Juntamente com o Benim e o Senegal, o arquipélago revogou as políticas repressivas e punitivas, garantindo e protegendo o acesso ao ensino. O país é actualmente um dos 26 países africanos, num total de 55, que registaram progressos nesta área, com a elaboração de legislação e a criação de políticas de protecção à educação das jovens grávidas e das mães adolescentes.

Intitulado “Não Se Deixa Nenhuma Rapariga para Trás em África: A Discriminação na Educação contra as Alunas Grávidas e as Mães Adolescentes”, o relatório da Human Rights Watch é o resultado de uma “intensa investigação” da organização sobre a situação das jovens no continente africano. Para a sua elaboração, procedeu-se a uma análise exaustiva das leis de cada país, das políticas e das práticas que bloqueiam ou apoiam o acesso das “jovens grávidas” e das “mães adolescentes” no direito ao ensino primário e secundário nos 55 Estados-membros da União Africana (UA).

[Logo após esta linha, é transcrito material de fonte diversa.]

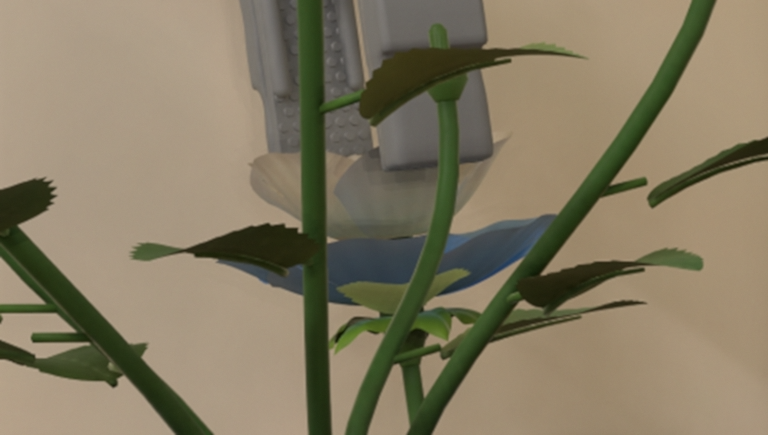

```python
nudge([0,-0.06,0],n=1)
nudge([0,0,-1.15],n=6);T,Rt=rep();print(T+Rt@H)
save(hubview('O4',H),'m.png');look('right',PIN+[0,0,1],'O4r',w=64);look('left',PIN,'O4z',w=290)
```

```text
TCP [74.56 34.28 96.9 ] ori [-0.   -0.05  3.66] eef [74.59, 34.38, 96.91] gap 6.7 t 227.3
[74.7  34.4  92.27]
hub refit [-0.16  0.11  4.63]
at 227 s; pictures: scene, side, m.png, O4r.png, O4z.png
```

Em Outubro de 2017, foi aprovado o Decreto-lei nº 47/2017 baseado em medidas de apoio social e escolar que garantem o acesso e a permanência das mães no sistema de ensino, citando a educação como um dos direitos fundamentais e uma das principais responsabilidades do Estado, a quem cabe criar programas de prevenção do abandono e promoção do processo educativo. Acrescenta ainda que, até então, as condições de acesso e permanência no ensino nem sempre permitiam que as mães e pais estudantes, que se encontravam a frequentar os ensinos básico e secundário, o ensino profissional e superior, tivessem sucesso escolar.

Entre outros benefícios, o decreto estipula que as mães estudantes têm direito à dispensa por maternidade de 60 dias, um regime especial de faltas, adiamento da apresentação ou da entrega de trabalhos, realização de exames em época especial e orientação específica dos serviços de acção social da escola. E ainda são atribuídos às mães e pais apoios para que os filhos menores de cinco anos frequentem a educação pré-escolar pública. Estabelece os deveres das instituições educativas ao indicar um conjunto de medidas necessárias para garantir às estudantes grávidas a permanência no sistema educativo.

Actualmente, as escolas cabo-verdianas encontram-se no processo de implementação do estipulado no decreto-lei, com as instituições de ensino a trabalharem para criarem as condições necessárias de modo a que as alunas grávidas não percam o direito à educação.

A divulgação deste documento visa assinalar o Dia da Criança Africana que se celebra a 16 de Junho.